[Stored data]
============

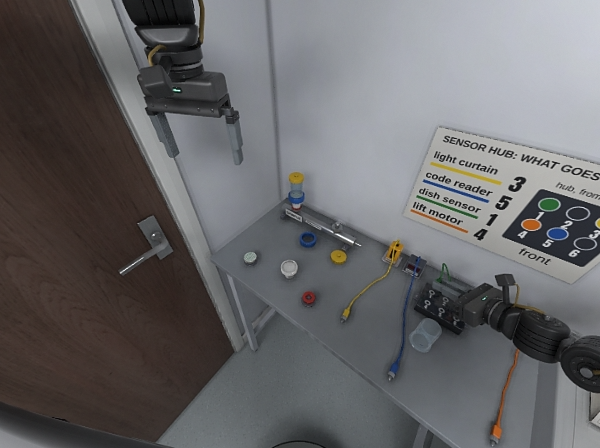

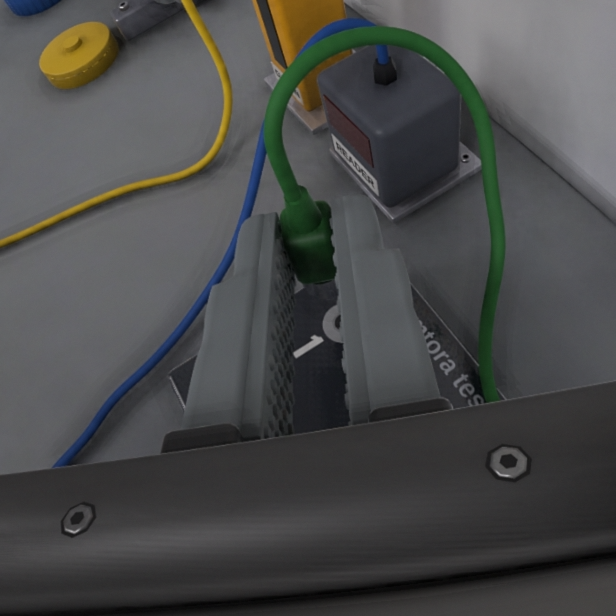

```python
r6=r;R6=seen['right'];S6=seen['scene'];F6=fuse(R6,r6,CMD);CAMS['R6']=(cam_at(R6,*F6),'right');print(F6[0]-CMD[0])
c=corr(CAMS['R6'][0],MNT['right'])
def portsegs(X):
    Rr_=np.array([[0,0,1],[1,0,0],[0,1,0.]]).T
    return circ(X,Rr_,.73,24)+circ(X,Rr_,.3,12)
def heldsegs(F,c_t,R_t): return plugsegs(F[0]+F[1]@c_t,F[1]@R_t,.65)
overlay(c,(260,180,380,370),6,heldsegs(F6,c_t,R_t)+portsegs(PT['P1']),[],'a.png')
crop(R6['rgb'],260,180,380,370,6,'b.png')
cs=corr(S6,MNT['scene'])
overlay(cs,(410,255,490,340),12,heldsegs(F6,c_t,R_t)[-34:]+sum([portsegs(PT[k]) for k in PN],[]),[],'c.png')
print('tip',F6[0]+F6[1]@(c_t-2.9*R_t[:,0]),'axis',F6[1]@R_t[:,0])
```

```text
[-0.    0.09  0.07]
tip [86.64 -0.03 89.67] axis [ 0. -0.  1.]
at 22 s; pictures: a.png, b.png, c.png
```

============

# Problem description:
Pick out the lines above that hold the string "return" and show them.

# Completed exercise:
    return circ(X,Rr_,.73,24)+circ(X,Rr_,.3,12)
def heldsegs(F,c_t,R_t): return plugsegs(F[0]+F[1]@c_t,F[1]@R_t,.65)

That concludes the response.